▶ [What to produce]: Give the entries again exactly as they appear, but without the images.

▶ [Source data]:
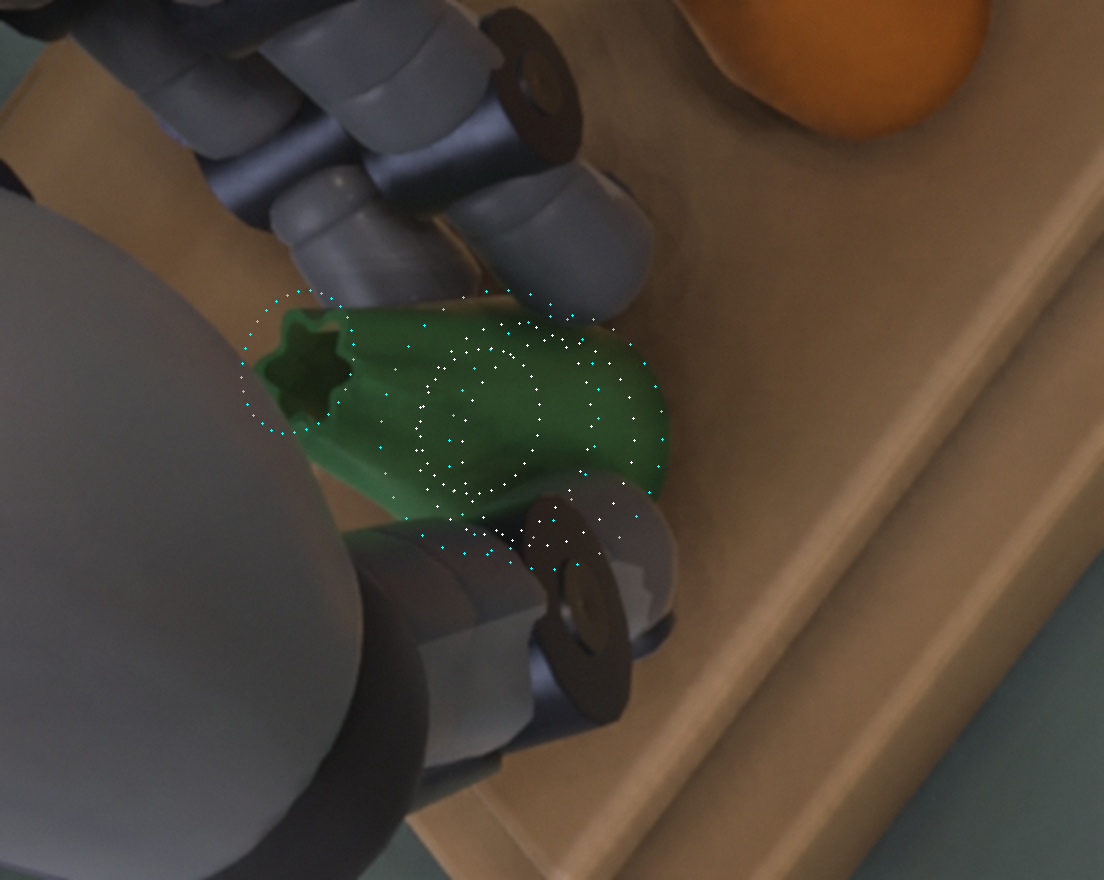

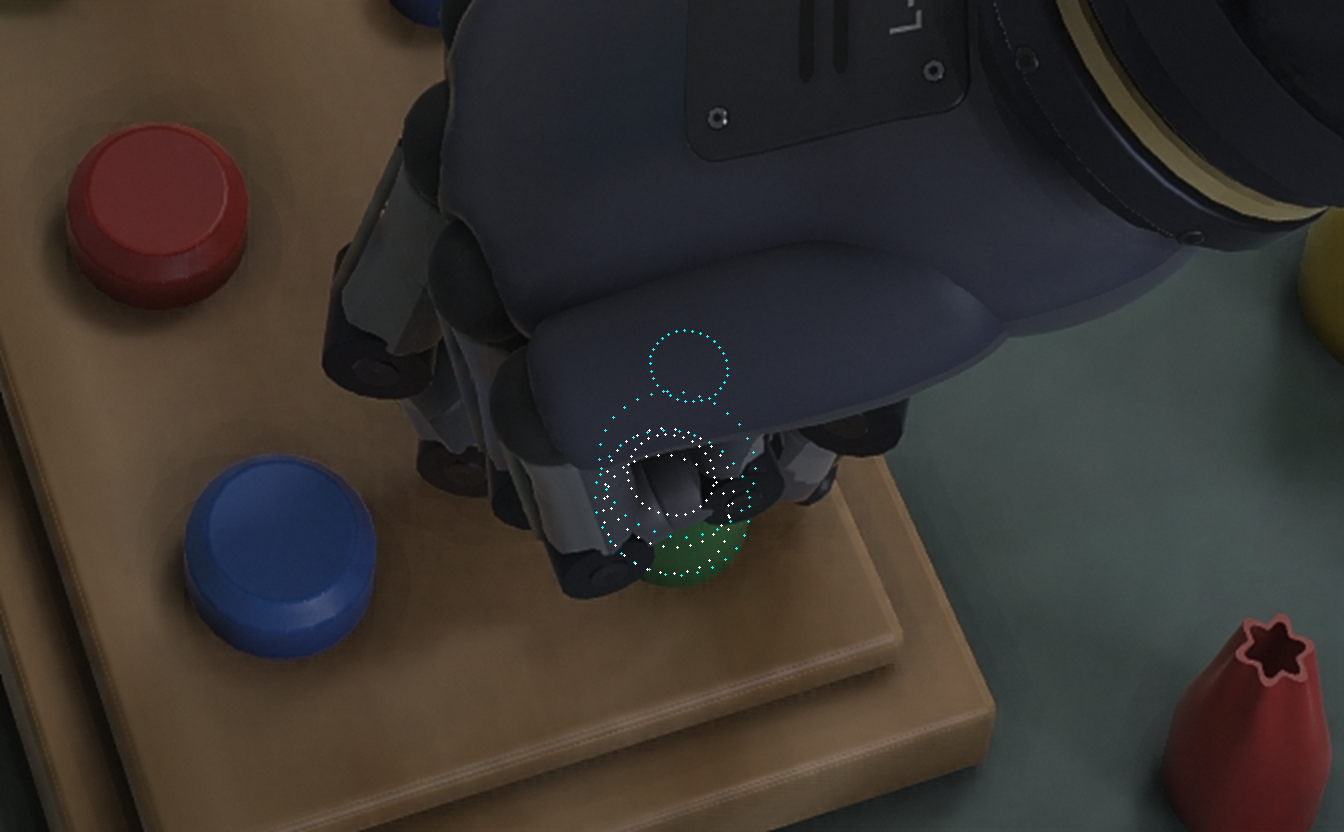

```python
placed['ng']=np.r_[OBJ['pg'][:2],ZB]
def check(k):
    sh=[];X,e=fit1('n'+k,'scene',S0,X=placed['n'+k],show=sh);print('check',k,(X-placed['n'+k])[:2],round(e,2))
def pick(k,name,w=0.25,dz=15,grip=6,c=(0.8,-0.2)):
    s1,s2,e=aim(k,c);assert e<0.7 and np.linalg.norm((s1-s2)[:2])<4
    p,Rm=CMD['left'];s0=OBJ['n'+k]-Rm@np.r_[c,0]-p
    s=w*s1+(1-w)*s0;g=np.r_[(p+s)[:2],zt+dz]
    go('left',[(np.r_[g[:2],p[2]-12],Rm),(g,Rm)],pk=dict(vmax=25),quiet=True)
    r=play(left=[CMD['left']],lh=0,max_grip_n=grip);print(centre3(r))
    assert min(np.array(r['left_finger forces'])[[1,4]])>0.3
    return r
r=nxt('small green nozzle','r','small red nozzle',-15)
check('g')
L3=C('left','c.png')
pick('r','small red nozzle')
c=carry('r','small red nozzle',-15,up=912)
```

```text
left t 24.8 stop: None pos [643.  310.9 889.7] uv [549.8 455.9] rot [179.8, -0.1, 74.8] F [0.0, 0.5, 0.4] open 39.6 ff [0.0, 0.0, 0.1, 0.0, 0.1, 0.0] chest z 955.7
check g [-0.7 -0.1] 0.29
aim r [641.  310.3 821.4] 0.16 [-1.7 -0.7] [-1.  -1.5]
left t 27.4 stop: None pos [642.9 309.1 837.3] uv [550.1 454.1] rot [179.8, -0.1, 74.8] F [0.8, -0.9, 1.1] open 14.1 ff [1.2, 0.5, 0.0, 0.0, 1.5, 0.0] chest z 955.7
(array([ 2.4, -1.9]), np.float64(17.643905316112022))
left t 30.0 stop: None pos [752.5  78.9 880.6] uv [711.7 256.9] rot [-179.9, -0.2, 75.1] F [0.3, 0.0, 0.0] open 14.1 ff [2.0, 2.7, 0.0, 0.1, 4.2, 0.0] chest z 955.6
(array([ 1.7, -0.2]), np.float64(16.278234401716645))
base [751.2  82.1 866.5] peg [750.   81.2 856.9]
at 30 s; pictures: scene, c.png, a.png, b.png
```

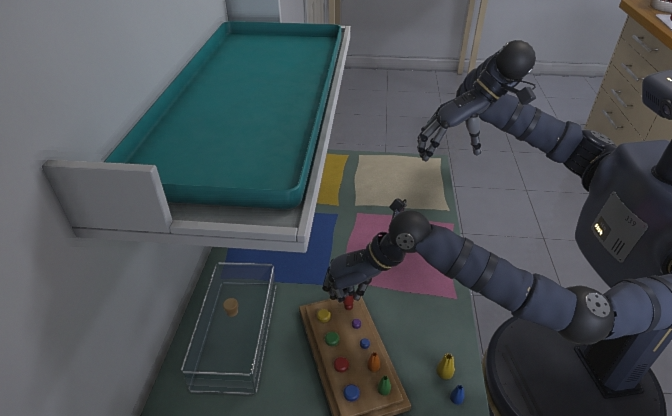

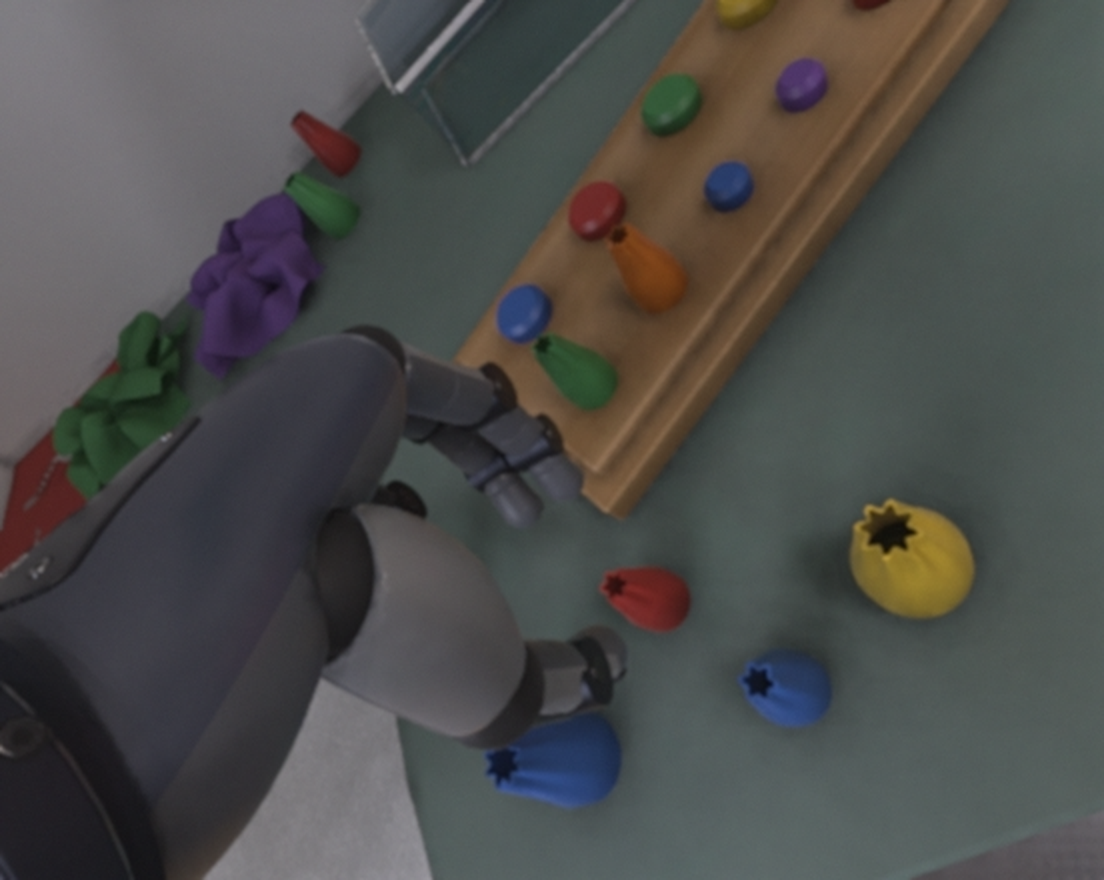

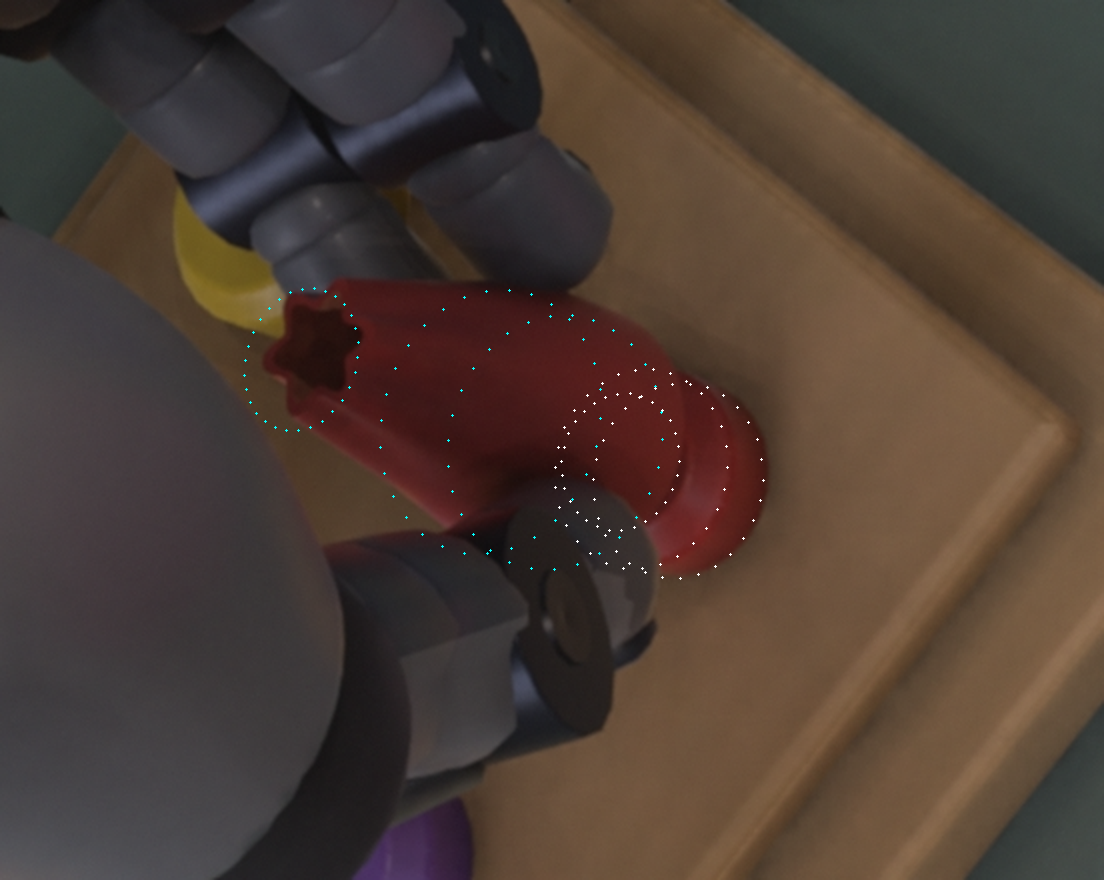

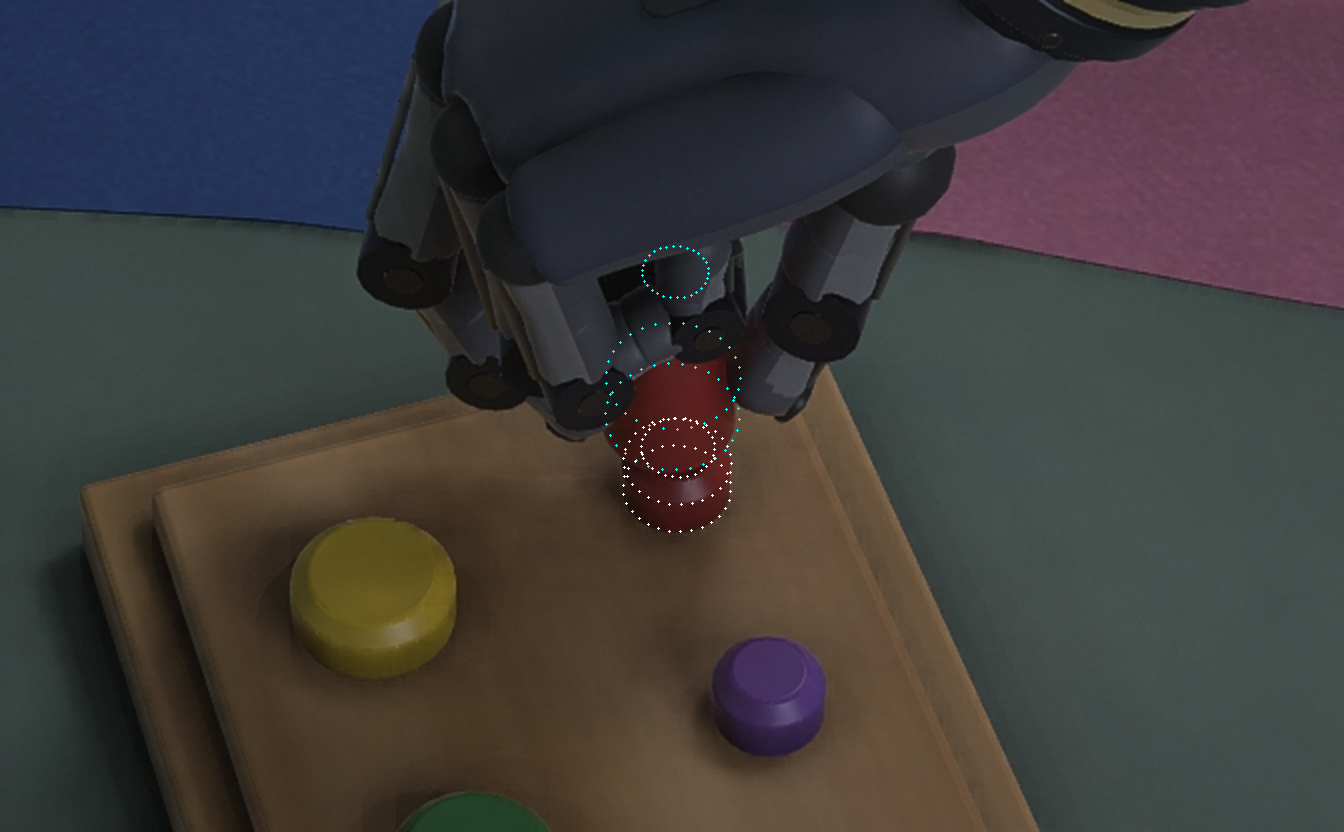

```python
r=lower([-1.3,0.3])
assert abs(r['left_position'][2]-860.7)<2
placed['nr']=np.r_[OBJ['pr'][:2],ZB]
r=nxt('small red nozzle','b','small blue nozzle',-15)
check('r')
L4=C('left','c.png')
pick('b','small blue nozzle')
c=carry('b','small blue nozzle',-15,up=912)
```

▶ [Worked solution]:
```python
placed['ng']=np.r_[OBJ['pg'][:2],ZB]
def check(k):
    sh=[];X,e=fit1('n'+k,'scene',S0,X=placed['n'+k],show=sh);print('check',k,(X-placed['n'+k])[:2],round(e,2))
def pick(k,name,w=0.25,dz=15,grip=6,c=(0.8,-0.2)):
    s1,s2,e=aim(k,c);assert e<0.7 and np.linalg.norm((s1-s2)[:2])<4
    p,Rm=CMD['left'];s0=OBJ['n'+k]-Rm@np.r_[c,0]-p
    s=w*s1+(1-w)*s0;g=np.r_[(p+s)[:2],zt+dz]
    go('left',[(np.r_[g[:2],p[2]-12],Rm),(g,Rm)],pk=dict(vmax=25),quiet=True)
    r=play(left=[CMD['left']],lh=0,max_grip_n=grip);print(centre3(r))
    assert min(np.array(r['left_finger forces'])[[1,4]])>0.3
    return r
r=nxt('small green nozzle','r','small red nozzle',-15)
check('g')
L3=C('left','c.png')
pick('r','small red nozzle')
c=carry('r','small red nozzle',-15,up=912)
```

```text
left t 24.8 stop: None pos [643.  310.9 889.7] uv [549.8 455.9] rot [179.8, -0.1, 74.8] F [0.0, 0.5, 0.4] open 39.6 ff [0.0, 0.0, 0.1, 0.0, 0.1, 0.0] chest z 955.7
check g [-0.7 -0.1] 0.29
aim r [641.  310.3 821.4] 0.16 [-1.7 -0.7] [-1.  -1.5]
left t 27.4 stop: None pos [642.9 309.1 837.3] uv [550.1 454.1] rot [179.8, -0.1, 74.8] F [0.8, -0.9, 1.1] open 14.1 ff [1.2, 0.5, 0.0, 0.0, 1.5, 0.0] chest z 955.7
(array([ 2.4, -1.9]), np.float64(17.643905316112022))
left t 30.0 stop: None pos [752.5  78.9 880.6] uv [711.7 256.9] rot [-179.9, -0.2, 75.1] F [0.3, 0.0, 0.0] open 14.1 ff [2.0, 2.7, 0.0, 0.1, 4.2, 0.0] chest z 955.6
(array([ 1.7, -0.2]), np.float64(16.278234401716645))
base [751.2  82.1 866.5] peg [750.   81.2 856.9]
at 30 s; pictures: scene, c.png, a.png, b.png
```





```python
r=lower([-1.3,0.3])
assert abs(r['left_position'][2]-860.7)<2
placed['nr']=np.r_[OBJ['pr'][:2],ZB]
r=nxt('small red nozzle','b','small blue nozzle',-15)
check('r')
L4=C('left','c.png')
pick('b','small blue nozzle')
c=carry('b','small blue nozzle',-15,up=912)
```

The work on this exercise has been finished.